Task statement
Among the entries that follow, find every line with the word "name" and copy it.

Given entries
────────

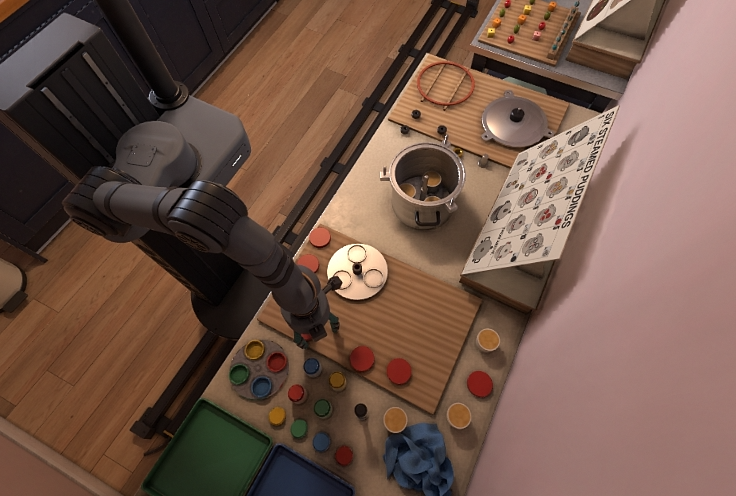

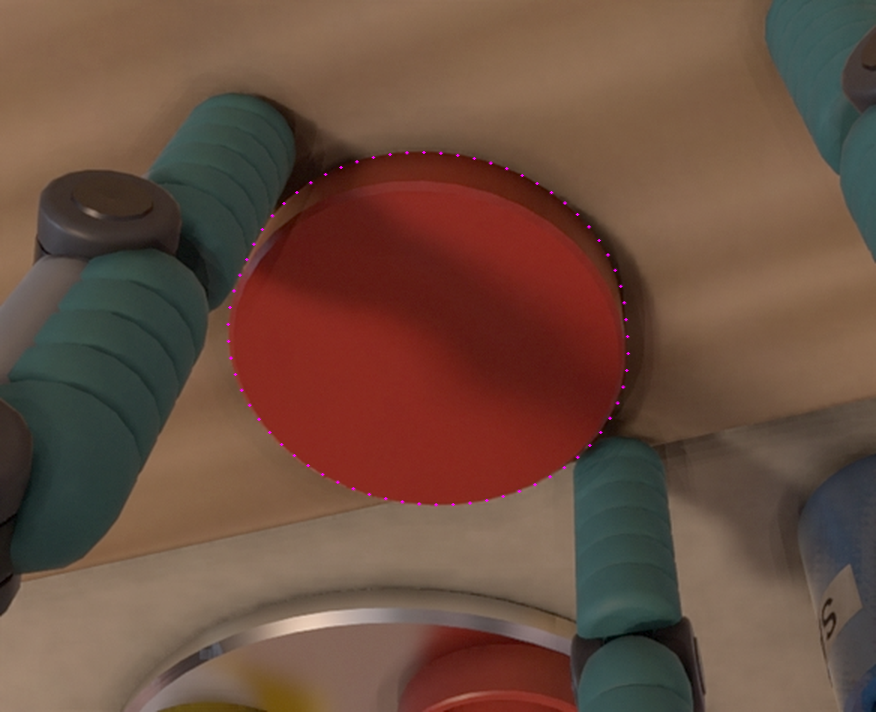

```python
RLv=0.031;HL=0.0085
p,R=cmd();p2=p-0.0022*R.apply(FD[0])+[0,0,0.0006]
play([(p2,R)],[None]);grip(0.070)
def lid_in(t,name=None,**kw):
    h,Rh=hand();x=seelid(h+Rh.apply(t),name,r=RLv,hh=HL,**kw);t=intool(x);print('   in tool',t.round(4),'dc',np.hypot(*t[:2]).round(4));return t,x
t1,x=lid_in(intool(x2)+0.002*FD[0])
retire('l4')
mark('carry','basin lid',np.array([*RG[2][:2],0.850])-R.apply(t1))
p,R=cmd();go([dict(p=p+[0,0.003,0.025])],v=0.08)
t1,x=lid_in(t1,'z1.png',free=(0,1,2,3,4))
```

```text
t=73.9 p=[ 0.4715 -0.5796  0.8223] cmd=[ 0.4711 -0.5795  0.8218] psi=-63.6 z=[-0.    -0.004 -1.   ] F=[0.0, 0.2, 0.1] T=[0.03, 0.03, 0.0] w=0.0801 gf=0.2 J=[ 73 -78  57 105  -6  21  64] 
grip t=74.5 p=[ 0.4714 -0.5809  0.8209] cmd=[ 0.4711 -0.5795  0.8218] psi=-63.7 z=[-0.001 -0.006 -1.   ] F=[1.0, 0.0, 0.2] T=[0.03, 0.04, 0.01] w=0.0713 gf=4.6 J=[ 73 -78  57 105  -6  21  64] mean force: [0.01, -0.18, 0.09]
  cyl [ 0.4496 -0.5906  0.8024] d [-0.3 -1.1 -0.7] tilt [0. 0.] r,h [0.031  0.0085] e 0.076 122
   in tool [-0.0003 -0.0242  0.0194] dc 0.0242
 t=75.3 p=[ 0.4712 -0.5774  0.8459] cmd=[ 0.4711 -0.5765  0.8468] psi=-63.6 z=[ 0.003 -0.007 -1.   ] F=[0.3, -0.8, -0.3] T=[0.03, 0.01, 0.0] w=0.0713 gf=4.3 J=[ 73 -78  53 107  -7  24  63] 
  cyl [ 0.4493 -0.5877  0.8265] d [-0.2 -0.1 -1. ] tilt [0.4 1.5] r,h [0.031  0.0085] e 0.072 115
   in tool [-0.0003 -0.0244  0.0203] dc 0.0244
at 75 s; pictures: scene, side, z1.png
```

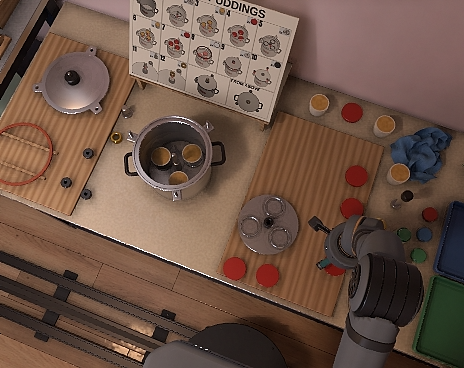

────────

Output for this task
def lid_in(t,name=None,**kw):
    h,Rh=hand();x=seelid(h+Rh.apply(t),name,r=RLv,hh=HL,**kw);t=intool(x);print('   in tool',t.round(4),'dc',np.hypot(*t[:2]).round(4));return t,x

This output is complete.